Speeding Up Coral Evolution

Scientists are speeding up coral evolution to resist climate change
Hawaii, Day Octopus (Octopus Cyanea) Laying On A Bed Of Coral. Getty/Dave Fleetham / Design Pics

 As Charles Darwin so deftly pointed out in his book , the main mechanism for evolution is natural selection. His original Theory of Evolution included an explanation for this natural selection. Essentially, the favorable adaptations acquired in a population by certain individuals will increase that individual's ability to survive long enough to reproduce and pass down that heritable trait. Eventually, the less desirable traits become fewer and fewer until they are bred out of the population for good.

While this is the main mechanism for evolution of species, it can also be manipulated through human interactions to possibly speed up the process. Humans have been performing artificial selection through breeding for thousands upon thousands of years. Even Charles Darwin used artificial selection to help gather more data in order to explain how natural selection worked. Now, some scientists are trying to use the principles of artificial selection to save coral reefs around Hawaii from the rapidly changing global climate.

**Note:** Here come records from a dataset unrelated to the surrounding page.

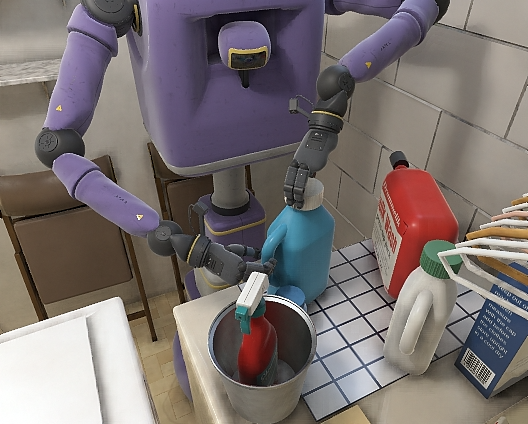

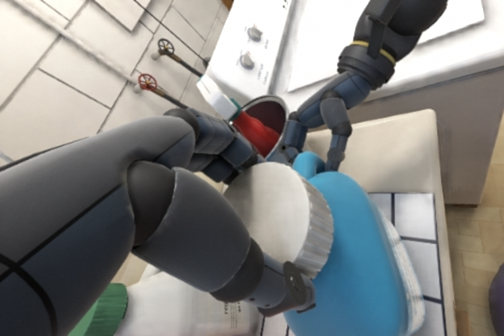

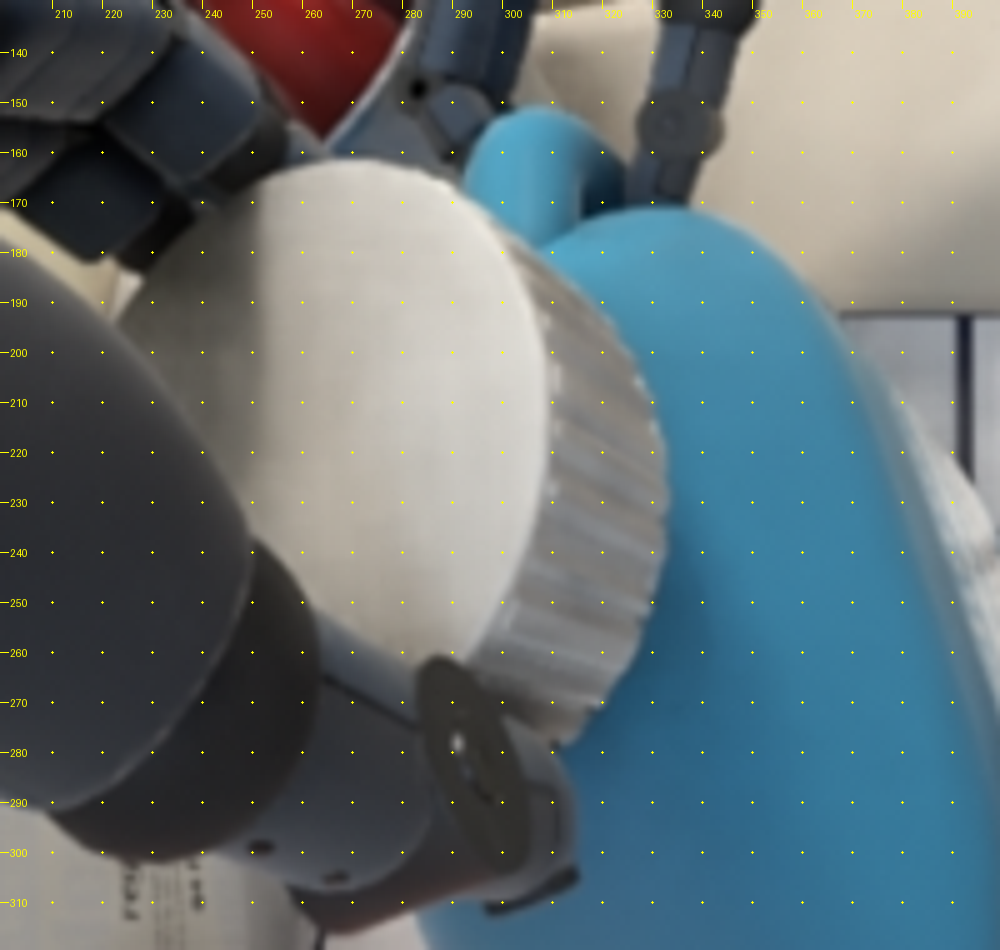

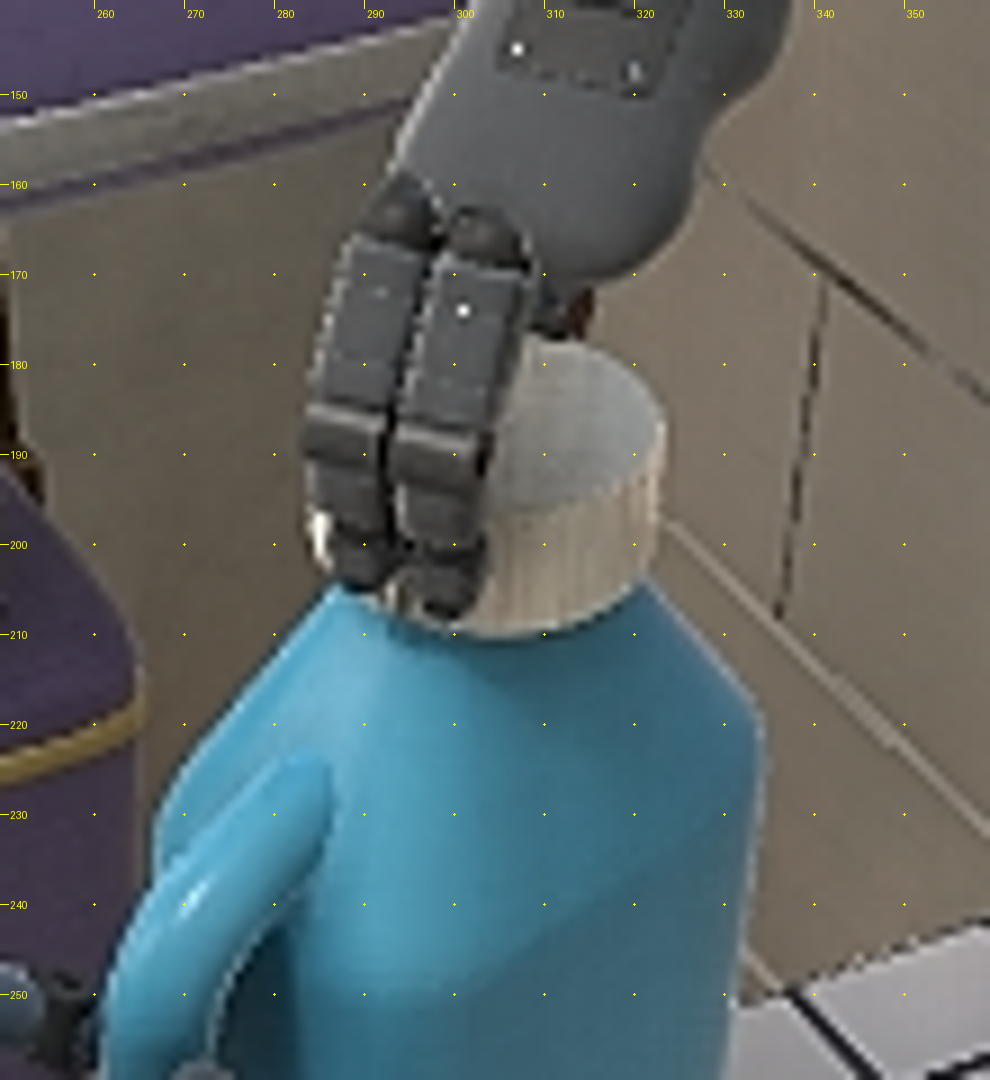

Coral is a very delicate species that does not adapt well to changes in its immediate environment. In fact, coral has been on the endangered species list for some time already. Several scientists, including Dr. Ruth Gates of the Hawaii Institute of Marine Biology, are experimenting with selective breeding and conditioning of coral to try to create a species that will be more robust and can resist the changes and pressures the rapidly changing climate is having on the endangered species.

Gates' work involves selecting the most resistant and healthiest of the coral in the reef around the island of Moku o Lo'e and taking it back to her lab to breed. Her aim is to create a breed of "super coral" that can withstand the artificial climate change she models in her lab. Once this hardy strain has produced a few generations of superior coral, it will be transplanted back into the reef to proliferate and hopefully withstand the rapidly changing climate of the waters around Hawaii.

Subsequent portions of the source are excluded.